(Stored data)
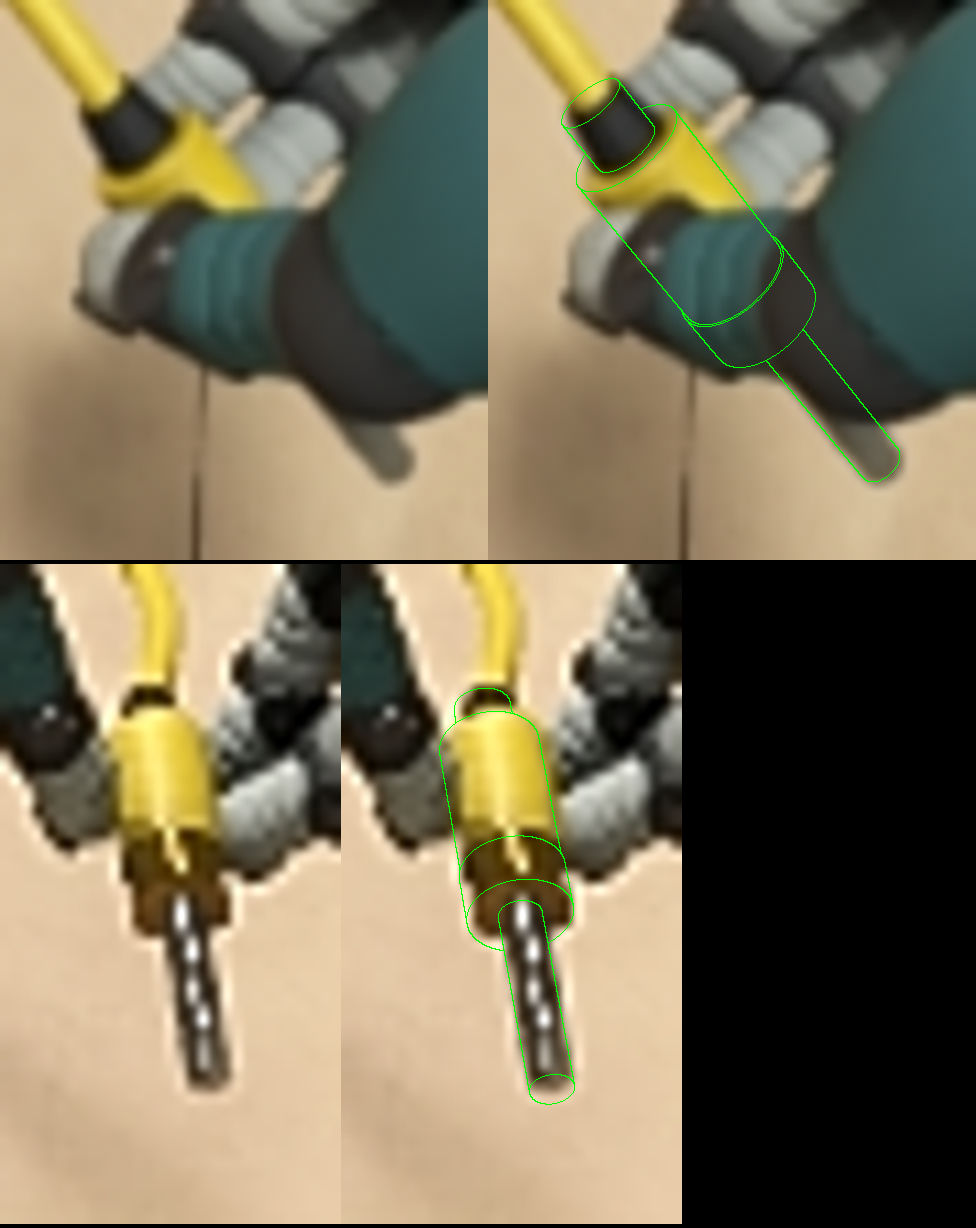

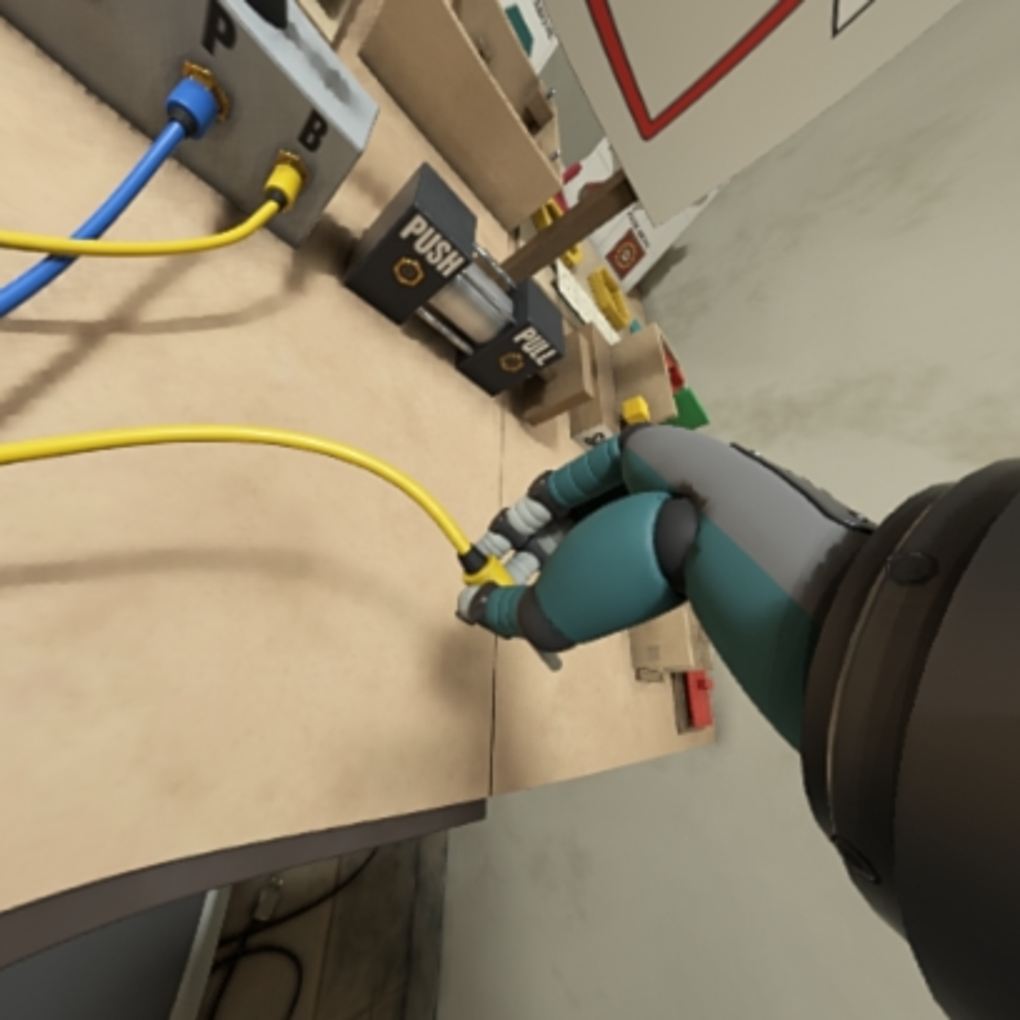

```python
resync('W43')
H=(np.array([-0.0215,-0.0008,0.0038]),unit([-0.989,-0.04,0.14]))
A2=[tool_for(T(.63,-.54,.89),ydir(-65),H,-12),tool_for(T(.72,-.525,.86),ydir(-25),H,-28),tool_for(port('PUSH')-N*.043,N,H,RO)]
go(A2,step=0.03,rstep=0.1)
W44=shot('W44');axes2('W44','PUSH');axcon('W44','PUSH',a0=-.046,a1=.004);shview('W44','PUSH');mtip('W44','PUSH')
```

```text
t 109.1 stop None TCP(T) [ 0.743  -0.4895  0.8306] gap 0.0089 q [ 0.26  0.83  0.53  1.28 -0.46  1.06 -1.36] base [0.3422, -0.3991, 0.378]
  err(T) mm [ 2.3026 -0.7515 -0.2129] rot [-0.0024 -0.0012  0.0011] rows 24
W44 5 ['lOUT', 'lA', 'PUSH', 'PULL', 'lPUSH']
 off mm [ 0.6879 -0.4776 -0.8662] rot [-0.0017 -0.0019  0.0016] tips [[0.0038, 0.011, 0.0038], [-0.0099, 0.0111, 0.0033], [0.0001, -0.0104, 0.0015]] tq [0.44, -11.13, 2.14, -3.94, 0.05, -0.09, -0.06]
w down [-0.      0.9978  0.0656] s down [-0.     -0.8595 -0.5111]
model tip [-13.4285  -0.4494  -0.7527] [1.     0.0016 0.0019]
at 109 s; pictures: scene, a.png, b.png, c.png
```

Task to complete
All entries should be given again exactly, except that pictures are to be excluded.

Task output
```python
resync('W43')
H=(np.array([-0.0215,-0.0008,0.0038]),unit([-0.989,-0.04,0.14]))
A2=[tool_for(T(.63,-.54,.89),ydir(-65),H,-12),tool_for(T(.72,-.525,.86),ydir(-25),H,-28),tool_for(port('PUSH')-N*.043,N,H,RO)]
go(A2,step=0.03,rstep=0.1)
W44=shot('W44');axes2('W44','PUSH');axcon('W44','PUSH',a0=-.046,a1=.004);shview('W44','PUSH');mtip('W44','PUSH')
```

```text
t 109.1 stop None TCP(T) [ 0.743  -0.4895  0.8306] gap 0.0089 q [ 0.26  0.83  0.53  1.28 -0.46  1.06 -1.36] base [0.3422, -0.3991, 0.378]
  err(T) mm [ 2.3026 -0.7515 -0.2129] rot [-0.0024 -0.0012  0.0011] rows 24
W44 5 ['lOUT', 'lA', 'PUSH', 'PULL', 'lPUSH']
 off mm [ 0.6879 -0.4776 -0.8662] rot [-0.0017 -0.0019  0.0016] tips [[0.0038, 0.011, 0.0038], [-0.0099, 0.0111, 0.0033], [0.0001, -0.0104, 0.0015]] tq [0.44, -11.13, 2.14, -3.94, 0.05, -0.09, -0.06]
w down [-0.      0.9978  0.0656] s down [-0.     -0.8595 -0.5111]
model tip [-13.4285  -0.4494  -0.7527] [1.     0.0016 0.0019]
at 109 s; pictures: scene, a.png, b.png, c.png
```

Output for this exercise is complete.